The opinion of the court was delivered by: Schiller, J.


Defendant GE Money Bank ("GE") sent Plaintiff John Pettineo a letter denying his application for a credit card. Pettineo alleges that this denial and a disclosure at the bottom of the GE form letter he received violate the Equal Credit Opportunity Act ("ECOA"). GE's motion to dismiss and Pettineo's response are presently before the Court. For the reasons that follow, GE's motion will be granted in part and denied in part.
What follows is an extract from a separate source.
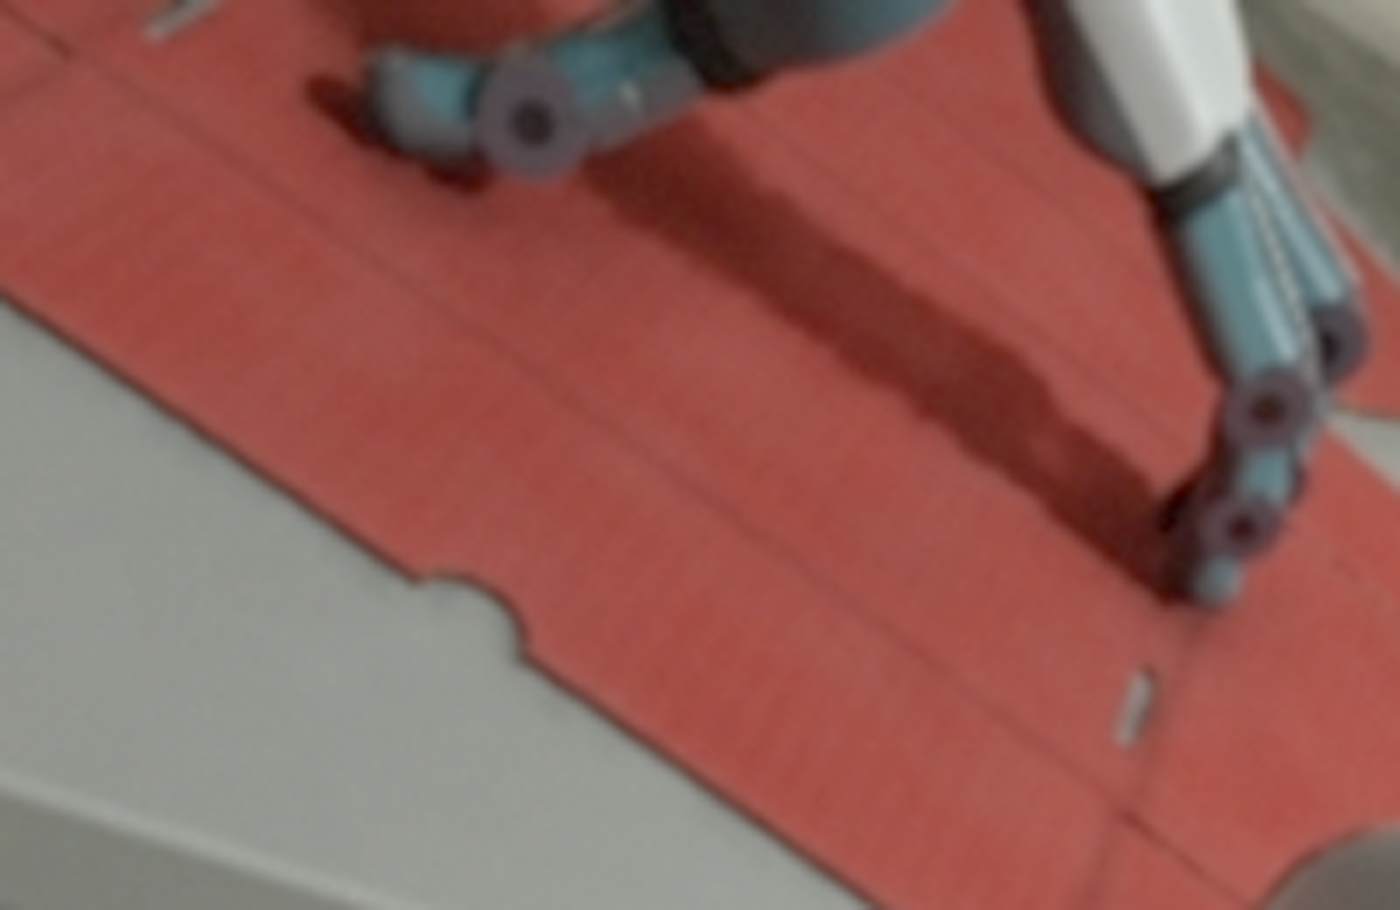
Pettineo tried to use his ShopNBC credit card in October of 2008. (Am. Compl. ¶ 9.) The card was denied. (Id.) Pettineo called ShopNBC and discovered that the card had been canceled for inactivity. (Id.) He could not reopen his account, but had to apply for a new credit card. (Id.)

GE underwrote Pettineo's ShopNBC card. (Id.) Pettineo applied over the phone with GE's customer service department for another ShopNBC credit card. (Id. ¶ 10.) He received a written denial from GE on December 23, 2008. (Id. ¶ 11.) In this letter, GE offered three reasons for the denying Pettineo credit: (1) past due bankcards; (2) revolving trades with past due balances; and (3) bank revolving accounts with past due balances. (Am. Compl. Ex. A [GE Letter].) Pettineo alleges he was qualified for credit, but that GE denied his application because he previously sued under various federal statutes, including the Fair Debt Collection Practices Act, the Fair Credit Reporting Act, and the ECOA. (Am. Compl. ¶¶ 25-26.)

GE's letter to Pettineo features a disclosure reciting non-discrimination policies the ECOA requires creditors to observe. The text of this disclosure reads:


The federal equal credit opportunity act prohibits creditors from discriminating against credit applicants on the basis of race, color, religion, national origin, sex, marital status, age (provided the applicant has the capacity to enter into a binding contract), because all or part of the applicant's income derives from any public assistance program, or because the applicant has in good faith exercised any right under the Consumer Protection Act. The federal agency that administers compliance with the Equal Credit Opportunity Act for the creditor identified on the front page of this letter is shown below. (GE Letter.) The letter provides contact information for the different government agencies which oversee the ECOA compliance of GE, GE Capital Financial, Inc., and General Electric Capital Corporation. (Id.) A paragraph at the top of the letter states that "[r]equests for a copy of your credit report should be sent to the credit reporting agency listed in the bottom portion of this notice." (Id.) The letter includes contact information for Equifax Credit Information Services, which it identifies as the source of information used by GE in reaching its decision to deny Pettineo credit. (Id.)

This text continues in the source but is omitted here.